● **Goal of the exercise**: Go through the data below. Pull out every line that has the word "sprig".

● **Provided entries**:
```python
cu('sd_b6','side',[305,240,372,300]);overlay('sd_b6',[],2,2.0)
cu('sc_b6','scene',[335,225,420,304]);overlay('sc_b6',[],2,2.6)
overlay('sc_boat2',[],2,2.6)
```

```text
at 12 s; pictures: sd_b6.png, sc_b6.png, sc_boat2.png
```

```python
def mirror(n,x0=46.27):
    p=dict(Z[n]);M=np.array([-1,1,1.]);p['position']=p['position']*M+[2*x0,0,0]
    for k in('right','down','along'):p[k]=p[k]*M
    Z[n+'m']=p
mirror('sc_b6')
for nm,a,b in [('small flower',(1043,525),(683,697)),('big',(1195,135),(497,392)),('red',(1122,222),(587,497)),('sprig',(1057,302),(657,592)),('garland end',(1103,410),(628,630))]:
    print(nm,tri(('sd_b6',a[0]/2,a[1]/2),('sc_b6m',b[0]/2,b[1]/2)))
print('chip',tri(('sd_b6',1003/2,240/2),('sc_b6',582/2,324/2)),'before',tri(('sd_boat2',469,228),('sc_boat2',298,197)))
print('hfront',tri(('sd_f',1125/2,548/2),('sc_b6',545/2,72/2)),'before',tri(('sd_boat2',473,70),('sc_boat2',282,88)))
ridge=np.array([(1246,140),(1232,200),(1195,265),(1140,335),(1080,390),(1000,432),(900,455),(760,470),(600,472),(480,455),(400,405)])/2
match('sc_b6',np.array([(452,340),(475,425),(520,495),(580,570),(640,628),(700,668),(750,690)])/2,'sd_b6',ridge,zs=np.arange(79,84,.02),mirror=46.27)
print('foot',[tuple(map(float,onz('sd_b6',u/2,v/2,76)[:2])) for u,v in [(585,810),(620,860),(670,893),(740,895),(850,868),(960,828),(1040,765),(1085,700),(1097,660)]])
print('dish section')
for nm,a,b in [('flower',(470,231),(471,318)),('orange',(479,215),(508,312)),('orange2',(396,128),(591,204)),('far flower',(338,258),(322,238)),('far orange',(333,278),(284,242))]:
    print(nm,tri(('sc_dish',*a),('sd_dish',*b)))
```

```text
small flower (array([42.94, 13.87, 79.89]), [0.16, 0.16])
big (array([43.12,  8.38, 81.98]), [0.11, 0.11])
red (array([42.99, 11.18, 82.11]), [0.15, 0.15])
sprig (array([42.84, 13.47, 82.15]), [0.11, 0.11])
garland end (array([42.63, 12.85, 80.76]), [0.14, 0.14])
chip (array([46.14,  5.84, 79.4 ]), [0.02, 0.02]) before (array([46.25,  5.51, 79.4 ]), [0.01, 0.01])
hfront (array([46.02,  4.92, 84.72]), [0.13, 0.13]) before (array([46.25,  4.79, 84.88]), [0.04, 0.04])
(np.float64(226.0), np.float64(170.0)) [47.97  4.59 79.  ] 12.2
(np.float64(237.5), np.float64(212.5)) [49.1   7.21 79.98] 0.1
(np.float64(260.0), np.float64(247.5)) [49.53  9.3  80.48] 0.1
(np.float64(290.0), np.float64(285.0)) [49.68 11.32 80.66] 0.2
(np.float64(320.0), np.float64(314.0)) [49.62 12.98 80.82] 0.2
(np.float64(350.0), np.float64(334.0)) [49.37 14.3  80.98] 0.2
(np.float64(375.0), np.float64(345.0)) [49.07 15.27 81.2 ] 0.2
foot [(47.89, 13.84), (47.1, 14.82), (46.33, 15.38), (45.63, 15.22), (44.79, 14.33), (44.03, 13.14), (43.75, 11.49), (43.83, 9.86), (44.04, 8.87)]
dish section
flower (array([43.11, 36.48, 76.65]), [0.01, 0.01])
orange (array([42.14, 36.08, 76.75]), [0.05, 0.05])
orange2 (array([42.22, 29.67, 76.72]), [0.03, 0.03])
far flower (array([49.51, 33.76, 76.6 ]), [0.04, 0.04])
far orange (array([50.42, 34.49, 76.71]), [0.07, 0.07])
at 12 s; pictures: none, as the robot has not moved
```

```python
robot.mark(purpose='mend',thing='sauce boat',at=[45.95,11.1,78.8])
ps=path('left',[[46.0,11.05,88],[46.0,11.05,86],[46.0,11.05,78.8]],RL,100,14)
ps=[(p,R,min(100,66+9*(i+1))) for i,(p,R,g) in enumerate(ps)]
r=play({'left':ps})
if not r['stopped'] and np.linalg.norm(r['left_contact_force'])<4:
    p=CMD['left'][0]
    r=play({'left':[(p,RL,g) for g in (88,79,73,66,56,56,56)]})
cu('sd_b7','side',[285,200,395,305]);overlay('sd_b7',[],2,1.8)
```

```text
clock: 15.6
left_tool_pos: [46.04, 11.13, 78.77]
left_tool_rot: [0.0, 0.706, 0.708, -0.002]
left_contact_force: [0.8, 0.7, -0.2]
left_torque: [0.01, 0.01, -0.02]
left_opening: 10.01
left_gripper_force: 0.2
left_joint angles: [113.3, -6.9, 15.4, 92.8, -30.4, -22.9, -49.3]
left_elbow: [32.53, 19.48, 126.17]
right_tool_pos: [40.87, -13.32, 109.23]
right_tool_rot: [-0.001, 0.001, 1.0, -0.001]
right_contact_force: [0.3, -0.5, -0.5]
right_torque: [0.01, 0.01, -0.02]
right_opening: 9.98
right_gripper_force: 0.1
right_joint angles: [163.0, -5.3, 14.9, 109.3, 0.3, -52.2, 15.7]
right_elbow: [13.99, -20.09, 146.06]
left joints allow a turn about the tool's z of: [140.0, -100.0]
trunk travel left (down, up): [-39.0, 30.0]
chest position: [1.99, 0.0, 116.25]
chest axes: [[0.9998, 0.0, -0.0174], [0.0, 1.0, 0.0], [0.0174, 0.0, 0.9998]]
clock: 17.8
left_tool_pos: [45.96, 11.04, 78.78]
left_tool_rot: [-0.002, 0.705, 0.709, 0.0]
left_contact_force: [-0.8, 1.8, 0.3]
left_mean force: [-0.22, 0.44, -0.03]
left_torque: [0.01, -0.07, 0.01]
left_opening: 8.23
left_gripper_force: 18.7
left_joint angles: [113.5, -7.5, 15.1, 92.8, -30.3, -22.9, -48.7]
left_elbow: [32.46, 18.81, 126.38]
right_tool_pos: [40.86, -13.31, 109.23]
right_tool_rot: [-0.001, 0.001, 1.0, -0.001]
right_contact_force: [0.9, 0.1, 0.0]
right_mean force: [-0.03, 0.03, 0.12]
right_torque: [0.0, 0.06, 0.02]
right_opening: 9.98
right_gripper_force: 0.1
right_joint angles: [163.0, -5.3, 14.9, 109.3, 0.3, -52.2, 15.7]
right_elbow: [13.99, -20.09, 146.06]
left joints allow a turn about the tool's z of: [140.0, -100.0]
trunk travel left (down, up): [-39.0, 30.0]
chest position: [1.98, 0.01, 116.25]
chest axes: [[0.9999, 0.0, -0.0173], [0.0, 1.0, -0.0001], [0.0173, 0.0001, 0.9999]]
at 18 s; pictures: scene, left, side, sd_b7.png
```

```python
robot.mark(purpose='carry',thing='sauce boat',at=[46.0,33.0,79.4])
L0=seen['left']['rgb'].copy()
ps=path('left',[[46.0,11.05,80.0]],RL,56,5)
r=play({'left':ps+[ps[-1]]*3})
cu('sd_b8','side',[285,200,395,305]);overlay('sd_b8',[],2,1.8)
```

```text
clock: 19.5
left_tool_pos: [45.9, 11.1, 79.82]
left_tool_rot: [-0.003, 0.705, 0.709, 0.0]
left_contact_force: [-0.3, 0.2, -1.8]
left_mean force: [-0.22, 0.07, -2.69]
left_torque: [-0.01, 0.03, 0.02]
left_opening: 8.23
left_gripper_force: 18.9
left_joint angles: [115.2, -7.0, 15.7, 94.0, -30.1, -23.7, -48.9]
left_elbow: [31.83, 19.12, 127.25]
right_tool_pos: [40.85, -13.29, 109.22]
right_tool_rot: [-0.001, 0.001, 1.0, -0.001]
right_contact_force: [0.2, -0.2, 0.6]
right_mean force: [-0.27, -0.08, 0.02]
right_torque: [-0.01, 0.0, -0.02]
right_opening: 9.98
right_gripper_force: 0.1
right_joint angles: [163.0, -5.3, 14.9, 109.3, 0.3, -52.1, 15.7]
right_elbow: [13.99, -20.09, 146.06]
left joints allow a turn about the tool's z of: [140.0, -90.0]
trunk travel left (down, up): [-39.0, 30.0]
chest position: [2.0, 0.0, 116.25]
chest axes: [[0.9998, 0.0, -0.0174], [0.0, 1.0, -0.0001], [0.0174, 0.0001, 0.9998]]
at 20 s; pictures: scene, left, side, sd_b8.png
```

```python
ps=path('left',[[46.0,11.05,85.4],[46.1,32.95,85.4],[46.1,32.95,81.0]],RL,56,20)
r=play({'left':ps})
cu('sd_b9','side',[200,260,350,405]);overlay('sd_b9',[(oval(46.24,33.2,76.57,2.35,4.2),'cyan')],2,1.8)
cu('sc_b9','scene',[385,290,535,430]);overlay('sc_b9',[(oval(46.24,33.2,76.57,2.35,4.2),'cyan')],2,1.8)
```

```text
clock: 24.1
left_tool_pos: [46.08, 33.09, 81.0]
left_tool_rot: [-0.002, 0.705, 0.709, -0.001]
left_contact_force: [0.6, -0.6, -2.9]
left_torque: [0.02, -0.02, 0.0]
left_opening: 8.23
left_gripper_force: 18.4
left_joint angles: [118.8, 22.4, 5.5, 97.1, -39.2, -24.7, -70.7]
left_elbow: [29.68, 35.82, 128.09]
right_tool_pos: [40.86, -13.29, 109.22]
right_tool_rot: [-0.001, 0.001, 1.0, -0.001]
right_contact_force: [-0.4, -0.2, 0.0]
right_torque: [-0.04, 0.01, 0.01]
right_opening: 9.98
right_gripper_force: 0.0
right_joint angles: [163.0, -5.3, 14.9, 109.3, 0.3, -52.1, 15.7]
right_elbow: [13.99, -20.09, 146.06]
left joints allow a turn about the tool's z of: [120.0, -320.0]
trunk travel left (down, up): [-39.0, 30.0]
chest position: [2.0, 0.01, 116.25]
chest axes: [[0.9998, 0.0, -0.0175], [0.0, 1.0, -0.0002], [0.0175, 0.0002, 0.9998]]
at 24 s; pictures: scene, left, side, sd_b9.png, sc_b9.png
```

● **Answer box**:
for nm,a,b in [('small flower',(1043,525),(683,697)),('big',(1195,135),(497,392)),('red',(1122,222),(587,497)),('sprig',(1057,302),(657,592)),('garland end',(1103,410),(628,630))]:
sprig (array([42.84, 13.47, 82.15]), [0.11, 0.11])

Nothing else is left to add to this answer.